The altar-piece was commissioned from Hubert van Eyck by Josse Vydts (Latinised as Jodocus), a gentleman of Ghent, and his wife, Isabella, about the year 1420. Hubert died while the polyptych was still unfinished, and Jan completed it in 1432. Too much importance has been attached by critics, I fancy, to the rhyming hexameter inscribed upon it, (with the words “De Eyck” unmetrically introduced:) “Pictor Hubertus major quo nemo repertus,” etc. They have been twisted into a deliberate expression of belief on the part of Jan that Hubert was a greater painter than himself. If so, it seems to me, Jan was a worse critic than painter. They are probably due, however, to a somewhat affected modesty, or more probably still, to a priestly poet who was in straits to find a rhyme for Hubertus.

I proceed to a detailed explanation of the picture.

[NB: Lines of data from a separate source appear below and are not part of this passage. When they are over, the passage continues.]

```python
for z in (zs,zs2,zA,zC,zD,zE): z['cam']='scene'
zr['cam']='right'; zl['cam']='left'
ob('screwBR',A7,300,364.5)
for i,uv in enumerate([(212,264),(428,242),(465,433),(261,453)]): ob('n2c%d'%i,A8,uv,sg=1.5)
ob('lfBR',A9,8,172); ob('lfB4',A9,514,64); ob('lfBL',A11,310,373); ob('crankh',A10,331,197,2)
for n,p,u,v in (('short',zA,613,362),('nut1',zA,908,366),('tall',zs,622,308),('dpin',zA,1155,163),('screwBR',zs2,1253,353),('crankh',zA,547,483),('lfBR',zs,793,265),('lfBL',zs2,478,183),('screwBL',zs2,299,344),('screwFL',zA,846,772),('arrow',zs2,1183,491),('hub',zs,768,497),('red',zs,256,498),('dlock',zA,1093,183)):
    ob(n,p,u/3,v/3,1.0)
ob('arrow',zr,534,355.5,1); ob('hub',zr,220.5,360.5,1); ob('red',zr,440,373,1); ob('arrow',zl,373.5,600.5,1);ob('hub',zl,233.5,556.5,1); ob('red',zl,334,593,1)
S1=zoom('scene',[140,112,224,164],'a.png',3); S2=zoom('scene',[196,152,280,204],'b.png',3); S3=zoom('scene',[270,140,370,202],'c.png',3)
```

The subject, in its entirety, is the Adoration of the Lamb that was Slain, and it is mainly based on the passage in the Apocalypse: “I looked, and lo, a Lamb stood on the Mount Zion, and with Him an hundred and forty and four thousand, having His Father’s name written in their foreheads… And I heard the voice of harpers harping with their harps.” Elsewhere we read: “I beheld, and, lo, a great multitude, which no man could number, clothed with white robes, and palms in their hands… These are they which came out of great tribulation, and have washed their robes, and made them white in the blood of the Lamb. Therefore are they before the throne of God; and He shall feed them, and shall lead them to living fountains of waters, and shall wipe away all tears from their eyes.” Much of the imagery, however, I believe, is also taken from the Te Deum.